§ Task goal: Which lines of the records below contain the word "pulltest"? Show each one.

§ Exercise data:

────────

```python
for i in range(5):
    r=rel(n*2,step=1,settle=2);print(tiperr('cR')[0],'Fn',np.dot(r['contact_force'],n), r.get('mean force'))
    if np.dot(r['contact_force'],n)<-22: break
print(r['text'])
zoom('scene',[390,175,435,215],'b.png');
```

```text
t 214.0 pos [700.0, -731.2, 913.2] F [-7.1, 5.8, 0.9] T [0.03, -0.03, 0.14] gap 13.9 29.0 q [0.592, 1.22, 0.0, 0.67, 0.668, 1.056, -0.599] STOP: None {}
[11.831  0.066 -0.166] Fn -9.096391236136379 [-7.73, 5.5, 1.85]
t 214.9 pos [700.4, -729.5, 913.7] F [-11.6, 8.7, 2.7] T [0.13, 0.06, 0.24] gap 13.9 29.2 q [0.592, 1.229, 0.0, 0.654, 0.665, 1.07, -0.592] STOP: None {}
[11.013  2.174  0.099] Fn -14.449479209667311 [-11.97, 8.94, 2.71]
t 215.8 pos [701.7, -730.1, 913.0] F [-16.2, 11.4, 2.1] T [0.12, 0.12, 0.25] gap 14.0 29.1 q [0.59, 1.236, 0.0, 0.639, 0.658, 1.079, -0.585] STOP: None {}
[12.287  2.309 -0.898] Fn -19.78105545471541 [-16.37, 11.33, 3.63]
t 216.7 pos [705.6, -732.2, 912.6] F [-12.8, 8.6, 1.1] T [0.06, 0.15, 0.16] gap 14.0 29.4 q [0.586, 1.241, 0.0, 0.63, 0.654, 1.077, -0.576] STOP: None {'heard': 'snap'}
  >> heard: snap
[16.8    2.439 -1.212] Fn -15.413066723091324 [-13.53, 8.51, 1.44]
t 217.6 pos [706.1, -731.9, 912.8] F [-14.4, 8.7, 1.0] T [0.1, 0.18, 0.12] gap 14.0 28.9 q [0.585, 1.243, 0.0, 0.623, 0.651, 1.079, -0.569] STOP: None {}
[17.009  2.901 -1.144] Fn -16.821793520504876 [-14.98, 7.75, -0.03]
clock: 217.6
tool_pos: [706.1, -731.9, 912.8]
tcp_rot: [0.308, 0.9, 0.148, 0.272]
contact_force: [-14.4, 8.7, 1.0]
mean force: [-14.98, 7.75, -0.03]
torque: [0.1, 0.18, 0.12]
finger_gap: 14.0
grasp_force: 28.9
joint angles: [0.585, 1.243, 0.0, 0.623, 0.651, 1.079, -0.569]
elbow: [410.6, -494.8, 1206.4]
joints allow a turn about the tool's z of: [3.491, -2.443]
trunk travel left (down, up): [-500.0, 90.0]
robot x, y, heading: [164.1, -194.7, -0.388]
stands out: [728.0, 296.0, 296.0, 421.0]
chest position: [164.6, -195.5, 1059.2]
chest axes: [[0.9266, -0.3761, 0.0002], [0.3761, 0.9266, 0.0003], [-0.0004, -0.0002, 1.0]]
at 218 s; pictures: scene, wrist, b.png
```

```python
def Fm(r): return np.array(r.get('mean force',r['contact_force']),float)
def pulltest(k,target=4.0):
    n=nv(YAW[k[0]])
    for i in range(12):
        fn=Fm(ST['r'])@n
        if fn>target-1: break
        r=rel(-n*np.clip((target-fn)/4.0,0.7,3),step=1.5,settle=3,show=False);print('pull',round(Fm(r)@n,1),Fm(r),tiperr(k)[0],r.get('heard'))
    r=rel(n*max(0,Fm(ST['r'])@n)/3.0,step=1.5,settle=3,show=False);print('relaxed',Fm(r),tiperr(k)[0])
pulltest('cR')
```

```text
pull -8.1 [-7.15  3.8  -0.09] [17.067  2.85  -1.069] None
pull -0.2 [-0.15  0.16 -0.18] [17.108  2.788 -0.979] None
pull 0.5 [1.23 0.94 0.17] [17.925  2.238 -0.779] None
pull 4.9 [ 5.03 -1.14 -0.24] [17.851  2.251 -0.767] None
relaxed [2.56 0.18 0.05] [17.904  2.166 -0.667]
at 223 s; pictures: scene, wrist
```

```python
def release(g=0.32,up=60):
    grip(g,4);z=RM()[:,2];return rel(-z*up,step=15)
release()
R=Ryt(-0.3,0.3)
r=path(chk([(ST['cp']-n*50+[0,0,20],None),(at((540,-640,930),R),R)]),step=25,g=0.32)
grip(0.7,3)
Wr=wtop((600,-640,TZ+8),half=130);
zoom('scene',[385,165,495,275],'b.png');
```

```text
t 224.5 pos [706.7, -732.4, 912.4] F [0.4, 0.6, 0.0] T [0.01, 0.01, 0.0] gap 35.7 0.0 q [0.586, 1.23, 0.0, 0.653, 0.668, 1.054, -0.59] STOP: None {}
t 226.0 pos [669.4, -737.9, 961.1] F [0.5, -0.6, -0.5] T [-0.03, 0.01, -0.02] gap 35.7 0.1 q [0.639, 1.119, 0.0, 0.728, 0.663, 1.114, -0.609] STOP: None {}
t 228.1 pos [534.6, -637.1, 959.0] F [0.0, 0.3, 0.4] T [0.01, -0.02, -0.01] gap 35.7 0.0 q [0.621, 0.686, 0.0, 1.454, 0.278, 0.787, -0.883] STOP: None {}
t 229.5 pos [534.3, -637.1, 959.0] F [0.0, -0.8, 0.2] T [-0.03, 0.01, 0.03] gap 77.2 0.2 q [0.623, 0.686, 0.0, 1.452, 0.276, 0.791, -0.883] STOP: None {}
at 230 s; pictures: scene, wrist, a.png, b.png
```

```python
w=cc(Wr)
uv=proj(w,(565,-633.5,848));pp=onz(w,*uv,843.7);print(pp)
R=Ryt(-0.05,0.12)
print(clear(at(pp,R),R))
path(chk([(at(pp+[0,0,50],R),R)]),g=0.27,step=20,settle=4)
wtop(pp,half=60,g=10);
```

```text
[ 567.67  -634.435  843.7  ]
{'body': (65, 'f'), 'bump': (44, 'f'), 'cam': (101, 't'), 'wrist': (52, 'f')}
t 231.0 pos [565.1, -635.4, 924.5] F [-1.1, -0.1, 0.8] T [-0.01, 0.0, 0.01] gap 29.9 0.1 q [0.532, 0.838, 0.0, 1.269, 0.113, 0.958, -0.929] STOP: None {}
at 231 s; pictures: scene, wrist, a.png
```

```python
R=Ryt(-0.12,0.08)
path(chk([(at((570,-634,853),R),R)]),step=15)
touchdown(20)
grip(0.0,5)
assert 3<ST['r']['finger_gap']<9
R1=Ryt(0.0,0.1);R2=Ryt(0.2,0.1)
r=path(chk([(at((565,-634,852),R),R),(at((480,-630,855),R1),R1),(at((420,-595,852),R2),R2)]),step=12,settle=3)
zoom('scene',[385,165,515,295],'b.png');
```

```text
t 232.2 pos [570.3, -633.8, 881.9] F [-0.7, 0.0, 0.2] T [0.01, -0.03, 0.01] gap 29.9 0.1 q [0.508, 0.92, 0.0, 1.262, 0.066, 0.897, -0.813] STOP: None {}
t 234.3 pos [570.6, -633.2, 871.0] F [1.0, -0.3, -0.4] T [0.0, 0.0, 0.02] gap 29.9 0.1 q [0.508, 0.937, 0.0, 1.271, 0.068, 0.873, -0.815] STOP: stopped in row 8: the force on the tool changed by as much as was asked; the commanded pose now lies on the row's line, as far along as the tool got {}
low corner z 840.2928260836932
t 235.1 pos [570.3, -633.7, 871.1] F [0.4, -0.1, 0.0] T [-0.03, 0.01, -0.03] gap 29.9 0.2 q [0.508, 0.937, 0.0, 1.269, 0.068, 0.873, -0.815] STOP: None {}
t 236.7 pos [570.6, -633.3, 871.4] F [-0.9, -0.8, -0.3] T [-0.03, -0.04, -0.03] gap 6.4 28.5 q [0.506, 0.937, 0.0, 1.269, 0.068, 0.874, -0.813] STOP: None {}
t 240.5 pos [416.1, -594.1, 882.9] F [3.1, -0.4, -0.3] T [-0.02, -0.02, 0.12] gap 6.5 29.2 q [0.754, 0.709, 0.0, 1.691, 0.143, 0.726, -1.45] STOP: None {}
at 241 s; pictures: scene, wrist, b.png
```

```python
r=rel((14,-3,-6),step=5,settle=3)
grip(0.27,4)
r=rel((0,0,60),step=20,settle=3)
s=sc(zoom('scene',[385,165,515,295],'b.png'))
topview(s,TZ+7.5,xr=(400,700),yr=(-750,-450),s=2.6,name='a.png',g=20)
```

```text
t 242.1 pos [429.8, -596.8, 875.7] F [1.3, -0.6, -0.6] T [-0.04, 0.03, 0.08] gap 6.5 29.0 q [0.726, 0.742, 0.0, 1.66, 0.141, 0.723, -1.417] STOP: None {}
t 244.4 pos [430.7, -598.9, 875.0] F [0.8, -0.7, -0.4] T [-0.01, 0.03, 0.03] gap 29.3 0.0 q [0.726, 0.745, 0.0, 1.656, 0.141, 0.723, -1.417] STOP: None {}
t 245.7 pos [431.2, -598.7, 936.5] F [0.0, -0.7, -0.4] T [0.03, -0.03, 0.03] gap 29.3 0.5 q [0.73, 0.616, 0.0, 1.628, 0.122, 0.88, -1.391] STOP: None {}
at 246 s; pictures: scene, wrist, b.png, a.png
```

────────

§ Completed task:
def pulltest(k,target=4.0):
pulltest('cR')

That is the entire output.